- Leader: David Berlin
- Founder: David Berlin
- Founded: June 28, 2015 (registered)
- Dissolved: January 31, 2017
- Headquarters: Toronto, Ontario
- Ideology: non-partisan

Website
- The Bridge Party

= The Bridge Party of Canada =

The Bridge Party of Canada was a Canadian political party. In the 2015 Canadian federal election, the party ran one candidate, its leader David Berlin, in University—Rosedale. He received 122 votes, representing 0.218% of the votes in the riding, 0.001% of all votes in Canada.

The party was deregistered in January 2017.

==Ideology==
According to its website, The Bridge Party was effectively non-partisan. The party refused to take a position "on issues which routinely divide Canadians and which distinguish one political party from another". The aim of the party, instead of achieving power and influence, was to change the way in which Canadians relate to one another on the subject of politics and cause Canadians to have a deep conversation about the future of the country.

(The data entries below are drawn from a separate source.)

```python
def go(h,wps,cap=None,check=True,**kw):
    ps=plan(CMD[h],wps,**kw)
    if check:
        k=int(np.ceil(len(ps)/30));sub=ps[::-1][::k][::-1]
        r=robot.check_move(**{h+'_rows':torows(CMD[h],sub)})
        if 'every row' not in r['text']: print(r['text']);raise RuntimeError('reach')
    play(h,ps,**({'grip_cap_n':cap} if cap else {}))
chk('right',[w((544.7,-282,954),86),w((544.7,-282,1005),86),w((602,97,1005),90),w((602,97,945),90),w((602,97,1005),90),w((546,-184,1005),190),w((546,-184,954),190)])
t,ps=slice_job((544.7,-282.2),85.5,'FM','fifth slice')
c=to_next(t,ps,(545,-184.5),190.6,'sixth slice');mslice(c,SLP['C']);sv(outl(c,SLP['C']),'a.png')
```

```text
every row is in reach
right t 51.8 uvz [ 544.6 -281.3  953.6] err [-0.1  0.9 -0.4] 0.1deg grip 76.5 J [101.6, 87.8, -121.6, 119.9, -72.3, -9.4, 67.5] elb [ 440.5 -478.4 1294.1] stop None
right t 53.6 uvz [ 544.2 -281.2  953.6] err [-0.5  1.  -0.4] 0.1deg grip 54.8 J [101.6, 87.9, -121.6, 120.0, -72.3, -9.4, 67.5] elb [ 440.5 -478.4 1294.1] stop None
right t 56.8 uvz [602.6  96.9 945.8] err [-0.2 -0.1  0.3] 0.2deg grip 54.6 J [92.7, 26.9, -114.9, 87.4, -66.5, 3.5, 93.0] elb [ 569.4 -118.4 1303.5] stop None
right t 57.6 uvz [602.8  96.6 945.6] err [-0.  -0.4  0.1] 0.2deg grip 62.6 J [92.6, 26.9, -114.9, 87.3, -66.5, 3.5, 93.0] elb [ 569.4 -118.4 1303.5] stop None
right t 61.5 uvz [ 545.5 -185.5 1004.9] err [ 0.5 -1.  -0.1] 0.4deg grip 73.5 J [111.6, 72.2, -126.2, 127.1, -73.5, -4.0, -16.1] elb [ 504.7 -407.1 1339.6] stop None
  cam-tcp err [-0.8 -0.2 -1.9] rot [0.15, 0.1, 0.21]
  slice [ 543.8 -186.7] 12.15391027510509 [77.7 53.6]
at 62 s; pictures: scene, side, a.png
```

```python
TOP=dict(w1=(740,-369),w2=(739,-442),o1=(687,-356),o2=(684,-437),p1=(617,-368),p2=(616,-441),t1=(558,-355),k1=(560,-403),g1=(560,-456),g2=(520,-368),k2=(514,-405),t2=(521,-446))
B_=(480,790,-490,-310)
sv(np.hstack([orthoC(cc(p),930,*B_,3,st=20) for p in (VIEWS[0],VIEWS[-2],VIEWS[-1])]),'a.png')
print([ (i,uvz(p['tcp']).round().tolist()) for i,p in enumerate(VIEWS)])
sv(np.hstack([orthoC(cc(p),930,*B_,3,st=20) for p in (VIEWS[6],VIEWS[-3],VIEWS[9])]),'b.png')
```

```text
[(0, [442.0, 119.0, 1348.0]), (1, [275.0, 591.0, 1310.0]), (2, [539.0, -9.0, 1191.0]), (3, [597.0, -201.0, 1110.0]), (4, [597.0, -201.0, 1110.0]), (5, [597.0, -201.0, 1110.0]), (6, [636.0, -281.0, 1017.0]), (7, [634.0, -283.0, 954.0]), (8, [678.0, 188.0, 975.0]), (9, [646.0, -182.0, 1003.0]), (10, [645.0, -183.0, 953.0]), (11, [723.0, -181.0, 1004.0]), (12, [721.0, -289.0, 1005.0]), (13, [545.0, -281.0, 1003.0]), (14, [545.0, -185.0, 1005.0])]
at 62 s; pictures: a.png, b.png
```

The party proposed a "bottom up" platform in which citizens would vote on issues rather than for parties and personalities. Elections would occur in two discrete stages. Stage one; by employing an online collective decision- making platform, the first ever "people's platform" would be established. Stage two would be a vote not for representatives but for teams capable of managing the "volonte generale", the "will of the people as a whole".
Cabinet After a multiple-round process of short-listing qualified candidates, managers would choose a Prime Minister.

Additionally, the role of the Prime Minister would be greatly reduced. According to the party, the role of the Prime Minister would be to generally oversee the missions of the cabinet ministers, and represent the country abroad.

In terms of economic policy, the party called for a 20-hour work week, increased investments in the humanities and social sciences, and a shift from economic measurements that are based on productivity and GDP to those that measure happiness.